Caretos de Mizarela. Foto de Js Rocha, colhida no «Facebook». |
Não fosse a «máscara» que afivelamos todos os dias e o mundo era diferente. Se fôssemos sempre iguais a nós próprios e reagíssemos por impulso desagradaríamos vezes em excesso e as relações sociais eram menos corteses e mais desagradáveis. Faz parte da educação o polimento de atitudes e comportamentos perante os outros. Educamo-nos desde sempre, com mais ou menos eficácia e proveito. É uma necessidade, provavelmente uma condição biológica de uma espécie que pensa.
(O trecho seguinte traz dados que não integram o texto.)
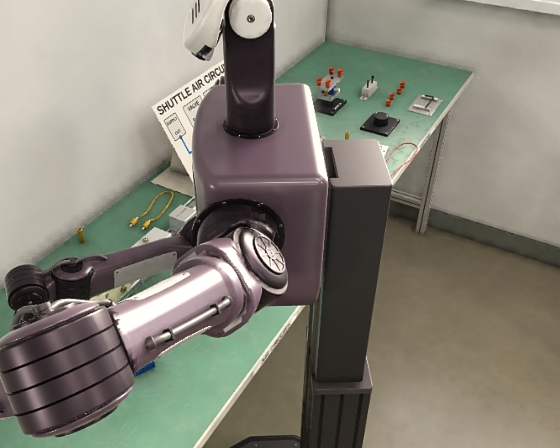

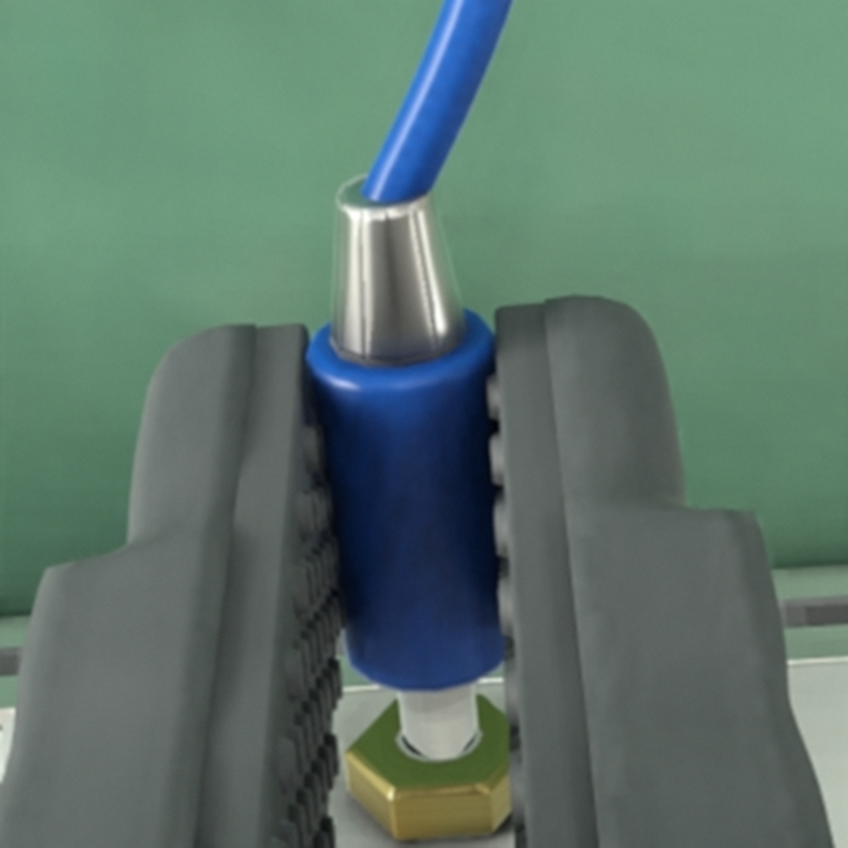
Mas as regras funcionam melhor se admitirem excepções, pelo menos em certas alturas. Se fossem rígidas e invariáveis, as normas tornavam a vida fria, pré-determinada, rotineira, pouco autêntica e insuportável. Era um risco. O ser humano precisa de imprevisto, de emoção, de indeterminado, de surpresa, de aventura e de transgressão. As festas, mesmo minuciosamente programadas, cumprem em parte essa função, enquanto manifestações de alegria, de partilha, de convívio, de contacto, de proximidade e de intimidade.
O «Entrudo», como lhe chamávamos, ou «Carnaval», como o passámos a designar, é um tempo concedido pelas sociedades humanas ao excesso, à folia, à possibilidade de cada um poder tirar o «disfarce» do dia-a-dia, ainda que sob uma máscara carnavalesca, para se expandir e dar largas à sua fantasia ou «loucura», vertentes contidas ou reprimidas da autenticidade de cada pessoa. O Cristianismo teve grande influência na definição do calendário e, por isso, se delimitou um período propício à licenciosidade, até no interior do clero, para depois se impor disciplina formal mais forte durante a quaresma. Na política, desde sempre se percebeu que é preciso dar ao povo «pão e circo».
Pelo Carnaval ninguém leva a mal, dizia-se. E a todos e cada um se foi permitindo o que, de outro modo, teria que ficar no domínio do privado ou no foro íntimo.
O bicho Homem/Mulher é como é e temos de (saber) lidar connosco, enquanto indivíduos e enquanto grupos. Até agora, temos aprendido mal. Mas as coisas nunca foram mais fáceis no passado do que nos tempos que correm.
Hoje é dia de mudar de máscara ou de nos libertarmos dela.
Amanhã é quarta-feira de cinzas, mas ainda temos várias horas.